What does all of this mean for content marketing? The good news, according to Ruth Burr, Inbound Marketing Lead at Moz, is that the new formula for gaining search visibility works well with a B2B content marketing strategy.

“Content is important because of how users consume it — that’s why it’s important to Google,” Burr said. “B2B firms should be thinking about how they can build a positive brand relationship with people by helping them learn; let customers know that you know what you’re talking about and can be trusted, that you’re the kind of business they want to have a relationship with.”
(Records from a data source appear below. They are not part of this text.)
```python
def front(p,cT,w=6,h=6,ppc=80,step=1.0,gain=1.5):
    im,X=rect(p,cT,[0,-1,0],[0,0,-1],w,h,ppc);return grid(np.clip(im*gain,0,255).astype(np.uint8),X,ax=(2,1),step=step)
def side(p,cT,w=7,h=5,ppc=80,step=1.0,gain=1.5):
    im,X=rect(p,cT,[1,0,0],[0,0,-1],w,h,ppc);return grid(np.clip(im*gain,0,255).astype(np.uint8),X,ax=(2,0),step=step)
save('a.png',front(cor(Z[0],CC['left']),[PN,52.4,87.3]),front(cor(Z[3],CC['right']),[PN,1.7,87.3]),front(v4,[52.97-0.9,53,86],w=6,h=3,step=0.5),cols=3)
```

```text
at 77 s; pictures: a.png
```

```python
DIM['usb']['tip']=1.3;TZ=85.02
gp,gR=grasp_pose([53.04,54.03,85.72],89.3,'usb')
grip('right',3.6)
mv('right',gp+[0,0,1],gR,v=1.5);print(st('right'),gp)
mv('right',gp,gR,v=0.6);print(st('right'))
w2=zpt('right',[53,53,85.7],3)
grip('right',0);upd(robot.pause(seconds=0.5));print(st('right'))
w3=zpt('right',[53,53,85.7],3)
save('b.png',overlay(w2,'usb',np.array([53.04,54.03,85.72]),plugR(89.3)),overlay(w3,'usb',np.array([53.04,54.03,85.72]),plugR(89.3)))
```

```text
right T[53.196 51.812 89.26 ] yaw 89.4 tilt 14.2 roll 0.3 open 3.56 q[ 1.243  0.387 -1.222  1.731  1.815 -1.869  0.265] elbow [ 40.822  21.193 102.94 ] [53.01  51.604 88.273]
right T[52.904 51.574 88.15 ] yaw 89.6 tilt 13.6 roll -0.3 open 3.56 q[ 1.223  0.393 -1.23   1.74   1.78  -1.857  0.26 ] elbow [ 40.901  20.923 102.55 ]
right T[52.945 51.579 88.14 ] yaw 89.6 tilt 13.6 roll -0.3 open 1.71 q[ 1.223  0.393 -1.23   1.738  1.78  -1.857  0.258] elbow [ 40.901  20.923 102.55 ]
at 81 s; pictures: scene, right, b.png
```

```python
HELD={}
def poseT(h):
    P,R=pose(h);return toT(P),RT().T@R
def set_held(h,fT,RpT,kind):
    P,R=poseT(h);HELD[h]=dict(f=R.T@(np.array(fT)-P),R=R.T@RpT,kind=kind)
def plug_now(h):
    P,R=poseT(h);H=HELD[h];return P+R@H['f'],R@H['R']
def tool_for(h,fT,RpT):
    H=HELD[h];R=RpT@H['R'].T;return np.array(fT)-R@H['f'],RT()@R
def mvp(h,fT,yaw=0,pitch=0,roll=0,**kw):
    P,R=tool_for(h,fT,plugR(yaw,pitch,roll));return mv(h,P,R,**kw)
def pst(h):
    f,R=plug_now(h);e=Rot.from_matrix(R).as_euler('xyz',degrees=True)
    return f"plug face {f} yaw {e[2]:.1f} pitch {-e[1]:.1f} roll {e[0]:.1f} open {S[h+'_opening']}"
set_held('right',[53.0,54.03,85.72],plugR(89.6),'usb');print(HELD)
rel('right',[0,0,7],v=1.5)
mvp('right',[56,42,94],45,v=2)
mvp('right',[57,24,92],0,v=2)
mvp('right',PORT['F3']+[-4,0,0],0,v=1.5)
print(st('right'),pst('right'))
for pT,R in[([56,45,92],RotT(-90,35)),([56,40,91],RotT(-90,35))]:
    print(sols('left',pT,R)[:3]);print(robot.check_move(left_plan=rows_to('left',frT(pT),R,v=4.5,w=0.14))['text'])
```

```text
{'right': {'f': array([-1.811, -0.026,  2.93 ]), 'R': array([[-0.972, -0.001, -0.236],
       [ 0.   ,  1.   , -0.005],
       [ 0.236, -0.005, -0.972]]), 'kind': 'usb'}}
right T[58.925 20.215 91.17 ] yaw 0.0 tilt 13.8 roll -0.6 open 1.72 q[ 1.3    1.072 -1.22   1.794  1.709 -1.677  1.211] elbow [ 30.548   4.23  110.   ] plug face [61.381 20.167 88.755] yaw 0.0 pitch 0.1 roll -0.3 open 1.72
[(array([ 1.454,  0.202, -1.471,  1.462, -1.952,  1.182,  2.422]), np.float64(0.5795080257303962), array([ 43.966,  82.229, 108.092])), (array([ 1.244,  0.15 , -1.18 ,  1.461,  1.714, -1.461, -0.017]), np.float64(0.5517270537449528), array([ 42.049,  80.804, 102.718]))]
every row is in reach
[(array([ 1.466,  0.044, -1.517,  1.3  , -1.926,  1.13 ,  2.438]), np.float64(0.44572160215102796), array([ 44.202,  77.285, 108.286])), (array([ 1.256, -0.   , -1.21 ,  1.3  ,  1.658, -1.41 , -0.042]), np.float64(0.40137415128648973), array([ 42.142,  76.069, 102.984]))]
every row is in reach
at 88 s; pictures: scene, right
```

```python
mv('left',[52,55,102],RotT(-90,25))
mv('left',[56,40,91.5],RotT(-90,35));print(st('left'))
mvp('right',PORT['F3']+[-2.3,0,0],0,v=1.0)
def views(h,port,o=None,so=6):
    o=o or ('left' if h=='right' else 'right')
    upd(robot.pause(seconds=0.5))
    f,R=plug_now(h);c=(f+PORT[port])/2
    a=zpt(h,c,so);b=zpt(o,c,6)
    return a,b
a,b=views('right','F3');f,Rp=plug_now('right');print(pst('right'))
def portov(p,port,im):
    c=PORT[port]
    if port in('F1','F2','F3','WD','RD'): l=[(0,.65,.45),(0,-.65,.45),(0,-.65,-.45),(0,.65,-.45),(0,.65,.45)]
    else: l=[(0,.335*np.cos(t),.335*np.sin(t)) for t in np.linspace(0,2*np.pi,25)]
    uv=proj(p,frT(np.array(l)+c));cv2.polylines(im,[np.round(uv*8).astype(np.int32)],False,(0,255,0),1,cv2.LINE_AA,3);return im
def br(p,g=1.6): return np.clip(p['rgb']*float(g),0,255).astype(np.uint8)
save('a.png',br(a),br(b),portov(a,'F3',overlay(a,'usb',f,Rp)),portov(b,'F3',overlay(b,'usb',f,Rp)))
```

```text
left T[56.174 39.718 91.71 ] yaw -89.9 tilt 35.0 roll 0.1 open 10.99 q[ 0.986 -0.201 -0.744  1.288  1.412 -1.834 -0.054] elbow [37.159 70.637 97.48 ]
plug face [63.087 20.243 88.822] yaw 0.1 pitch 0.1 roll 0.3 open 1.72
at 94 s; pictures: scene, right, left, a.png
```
“Firms that make an effort to understand their buyers, and that create content that delivers a meaningful customer experience, will benefit by continuing to do what they’re already doing,” said Odden. “At its most basic level, best practices for modern SEO revolve around creating a good user experience with relevant information.”

HubSpot’s Eridon added: “I think SEO is a really weird term right now, because SEO is really just about content. If you’re talking about how to get your content in front of people, you’ve got to think about it more broadly than just how it will show up in search engines.”

According to Odden, the take-away message isn’t that SEO is an obsolete concept. Rather, he said, B2B marketers must learn to place SEO within the proper context.

“Companies that have SEO-led digital marketing efforts tend to look at content marketing as simply creating more pages, which is understandable for them because in their eyes more pages are more hooks in the water to attract traffic through search. That can be a bit of a rub because the quality isn’t always there in that scenario.”

On the other hand, he continued, “In organizations where content is driving, they’re not always considering search optimization as part of the big picture. Sometimes folks fall too far on the SEO technical side of things, or they fall too much on the pure content strategy side of things. When you use SEO principles in a content marketing strategy context, that is a very powerful combination.”

Eridon also emphasized the importance of taking a balanced approach that serves multiple goals. “I don’t want people to think that you’re going to ‘win’ at SEO by creating content around keywords,” she said. “You really win by creating content around topics and problems that your customers care about. However, if you’re focused enough, you’re inherently going to hit on keywords over and over again.”

Looking ahead, Eridon said Google will continue to develop more sophisticated ways to match its search results to real-world relevance. “Optimized content and SEO in general is really going to be focused on conversions and user experience,” she said. “The longer somebody stays on your web site, for example, would be a cue to Google that you’re useful . . . I think they’re going to take those kinds of signals into account more than they’re going to take into account basic things like keywords.”

Odded added: “There are lots of other interactions that search engines can capture and use to filter the best [search] answers. I think that’s the long play — companies understanding that they need to be the best answer. They need to earn it, but at the same tie they should be allocating resources to optimize their [content] effectiveness and efficiency.”